Romney is leading the race, and has the bruises that prove it

Ever since his decisive win in the Florida primary on Jan. 31, Mitt Romney has looked like the most likely to win his party's nomination when Republicans gather later this summer in Tampa. The delegate count doesn't lie.

But you wouldn't know it from the cuts and bruises and scars left on Romney by the subsequent contests, including Tuesday's "Super Tuesday" primaries and caucuses.

Romney remains the front runner in the delegate count and the winner so far of most of the "make-or-break" contests -- like New Hampshire, Florida, Michigan and Ohio -- but the chattering class in Washington and on the cable TV networks this morning are focused more on the toll the GOP "war of attrition" is taking on Romney.

The bottom line: For reasons of personality, politics and class, and his rivals' unwillingness to give up the ghost, Romney has been unable to close the deal -- raising Republican worries about whether Romney will be capable of challenging of President Barack Obama in the fall.

Romney may well end up the nominee, but many Republicans, who have seenObama's fortunes rise as the GOP fight goes on, are worried about at what cost.

Politico offers an example of what observers are saying about the state of Mitt Romney after Super Tuesday:

BOSTON — Mitt Romney’s weaknesses show no sign of going away. 
He struggles in the South and with evangelical voters.

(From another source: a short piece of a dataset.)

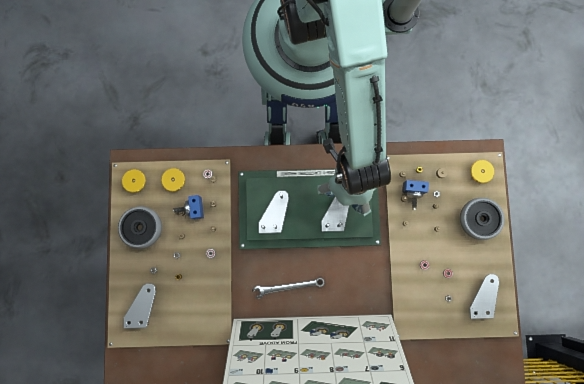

He’s not conservative enough. He loses among rural voters and with voters down the economic scale.
All of his flaws were on full display Tuesday as he failed to wrap up the GOP nomination on an evening when it was within his grasp. 
Romney’s still likely to be the GOP nominee. But Super Tuesday demonstrated again that getting to Tampa is going to prove longer and costlier than he and his advisers had hoped — a predicament that has Republicans increasingly anxious and President Barack Obama’s high command downright gleeful. 
What worries Republicans is that the cost of the extended primary season isn’t just financial, but also can be measured in the impact of the beating Romney is taking from, and administering to, his GOP rivals: plunging poll numbers with independent voters and a focus on issues that won’t help the party recapture the White House. 
Romney supporters have begun talking openly about the bruising the front-runner has received.
“This is kind of a painful chapter,” said Sen. John Thune (R-S.D.). “There is a point at which we’re going to have to conclude if we’re going to win in the fall we have to get behind a nominee and start focusing on our real opponent.”
“While they’re duking it out and beating each other up a little bit, I think there’s pros and cons that you’re hearing about in the media and so it dampens enthusiasm a little bit,” conceded Virginia Gov. Bob McDonnell, noting that “nobody’s really laid much of a glove directly on President Obama.”